Even Francis over Mckay. But I would have chose Francis at the time.

Mossie or gumby etc are not fails from a recruiter. Gumby could be a failure on medico department for not picking up on a hidden back issue (if it was there back then).
 

Some key quotes.

Midfield in general is coming up empty handed. Opposition mids having a feast.
“We want to keep improving our stoppage work, we want to keep improving our ball movement and the effectiveness of our ball winners through there, understand their role as to how we defend as a group,” Rutten said.

That’s a list of to-do items no senior coach wants at round seven, but after six rounds Essendon remained in the bottom six for inside 50 differentials and second bottom for contested possessions, and teams are slicing through them on rebound.

In the first three rounds the best player on the ground was their opponent’s gun midfielder, with Patrick Dangerfield, Lachie Neale and Clayton Oliver all feasting on their lack of accountability.
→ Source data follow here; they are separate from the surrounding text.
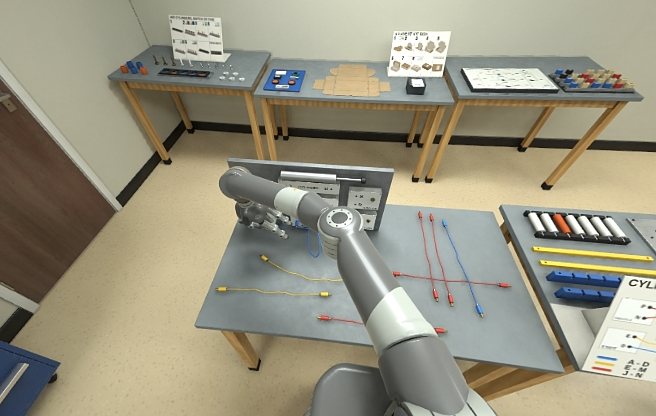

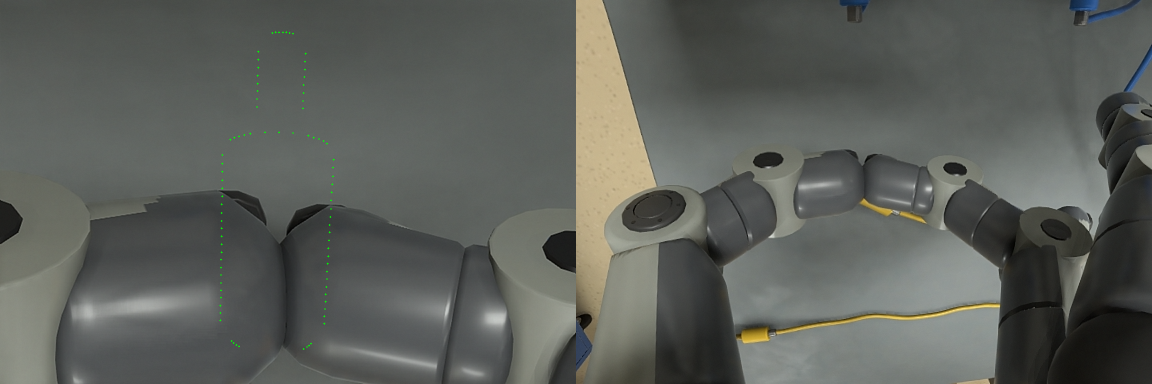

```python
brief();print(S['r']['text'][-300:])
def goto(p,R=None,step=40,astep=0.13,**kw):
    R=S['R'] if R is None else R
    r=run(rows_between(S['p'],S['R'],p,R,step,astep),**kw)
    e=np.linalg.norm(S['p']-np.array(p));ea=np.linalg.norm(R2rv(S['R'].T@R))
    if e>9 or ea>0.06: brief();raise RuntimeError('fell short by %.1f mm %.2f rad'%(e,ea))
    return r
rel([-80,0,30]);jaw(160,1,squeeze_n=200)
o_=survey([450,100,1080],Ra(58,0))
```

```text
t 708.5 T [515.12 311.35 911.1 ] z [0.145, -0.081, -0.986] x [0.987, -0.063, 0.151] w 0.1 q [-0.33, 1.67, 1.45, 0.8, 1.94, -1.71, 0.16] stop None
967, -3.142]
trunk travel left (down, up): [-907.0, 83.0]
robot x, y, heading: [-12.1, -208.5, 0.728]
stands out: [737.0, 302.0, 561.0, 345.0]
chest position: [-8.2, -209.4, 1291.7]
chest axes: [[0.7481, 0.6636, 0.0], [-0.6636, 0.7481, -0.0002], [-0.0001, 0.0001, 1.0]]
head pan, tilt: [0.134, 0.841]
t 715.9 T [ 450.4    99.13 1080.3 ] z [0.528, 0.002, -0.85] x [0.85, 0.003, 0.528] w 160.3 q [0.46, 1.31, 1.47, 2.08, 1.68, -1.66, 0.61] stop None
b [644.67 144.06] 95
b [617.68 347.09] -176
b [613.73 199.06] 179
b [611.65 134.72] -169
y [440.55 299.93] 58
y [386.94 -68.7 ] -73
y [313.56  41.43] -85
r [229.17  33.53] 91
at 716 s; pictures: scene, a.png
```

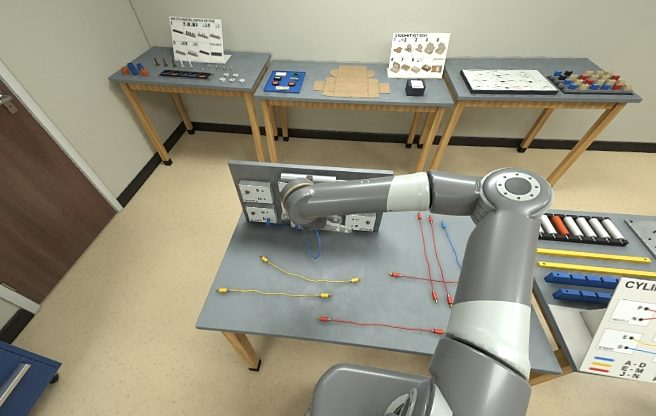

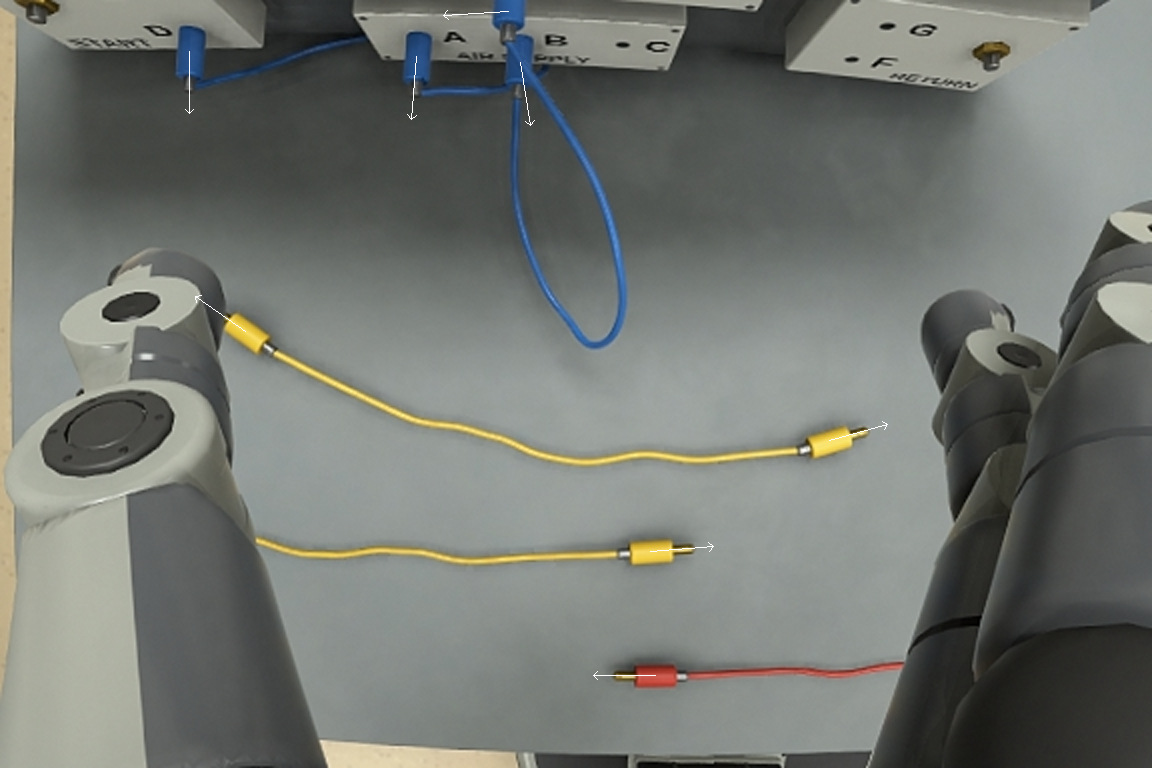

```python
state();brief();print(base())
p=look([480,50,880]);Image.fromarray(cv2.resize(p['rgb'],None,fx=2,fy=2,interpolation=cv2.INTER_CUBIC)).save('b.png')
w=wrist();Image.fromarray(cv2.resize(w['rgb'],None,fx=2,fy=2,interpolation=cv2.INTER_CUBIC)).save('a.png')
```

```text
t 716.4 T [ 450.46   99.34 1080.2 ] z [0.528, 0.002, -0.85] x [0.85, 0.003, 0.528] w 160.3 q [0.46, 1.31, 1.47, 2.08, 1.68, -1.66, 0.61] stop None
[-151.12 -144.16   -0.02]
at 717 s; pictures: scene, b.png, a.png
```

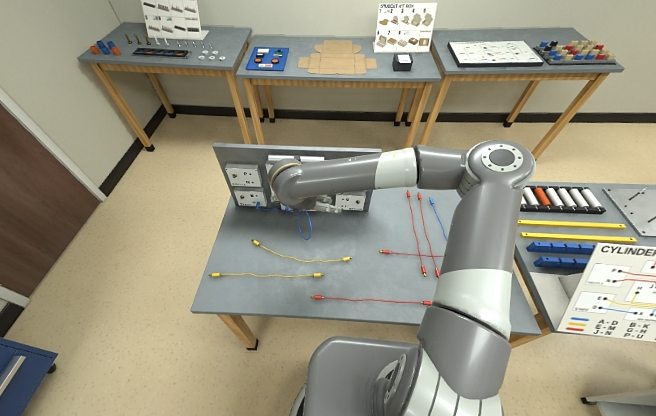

When they get the ball, the Bombers handball sideways to avoid pressure and their kicks don’t threaten defences.

Darcy Parish’s game against Collingwood symbolised the questions that surround the Bombers’ game style and whether it is bringing the best out of a midfield that looks good on paper.

Langford and Snelling are the defensive elements of this midfield unit, the others have been recruited more for their offensive ability. McGrath is the only one who has a background in defence out of that core unit.
A club source said the loss of Kyle Langford and Will Snelling (who finished third in last year’s best and fairest) to injury had been underestimated as that pair have the defensive instincts and endurance to protect the ball hunters who have been found wanting in those areas. That mitigating factor has merit, but the inability of others to accept such responsibilities in the duo’s absence has been damning.

Game style to match the personnel we have? (as ant keeps saying)
Another industry source said Essendon do not play a game style that maximised midfield talents such as Zach Merrett, Parish (who has been battling an ankle injury this week), Shiel, Jye Caldwell, Jake Stringer and Andy McGrath. In their view, the team’s inability to absorb pressure and attract opponents before releasing a teammate showed more contest work was needed at training.

Unlike the best midfielders, Essendon’s handball or kick sideways when they sense pressure, rather than wanting to go forward or work their way through congestion, is why their clearances don’t worry opposition defences.

Back to talking about Parish's defensive positioning (emblematic more than the only problem):
Parish only has to look at how Melbourne’s Oliver and the Brisbane Lions’ Neale have evolved to use the ball more evenly by foot and hand after starting their careers heavily reliant on handball. In Parish’s past three games he has had 34 kicks and 97 handballs, numbers similar to Oliver and Neale early in their careers.

Oliver and Neale also push back into defence, setting themselves up to attack as their positioning allows them to receive the ball in space when their team transitions from defence into attack. Essendon’s midfielders don’t work hard enough or for each other, the reason that former skipper Matthew Lloyd could say on radio after the loss to the Dockers that the team “lacked honesty”.

Midfield needs to play as a team:
Melbourne and the Lions’ approach through the midfield is helped by their confidence in their defensive set-up, which Essendon do not have as they can’t defend teams running the ball from end to end.

But the midfield’s first step, as a club assistant coach said, is to see themselves as a unit working together.
 
Couple of things ive been mulling over recent weeks

1) we can only play one of shiel or caldwell. Both are strong runners and good clearance engines. But also very much front running, not defensive and questionable with disposal..age says you back caldwell.

2) cant play mcgrath alongside parish and merrett. 3x sideway 1/2 handball first mids is not good. Mcgraths kicking is the worst of the 3.

And we're still getting no goals from the middle.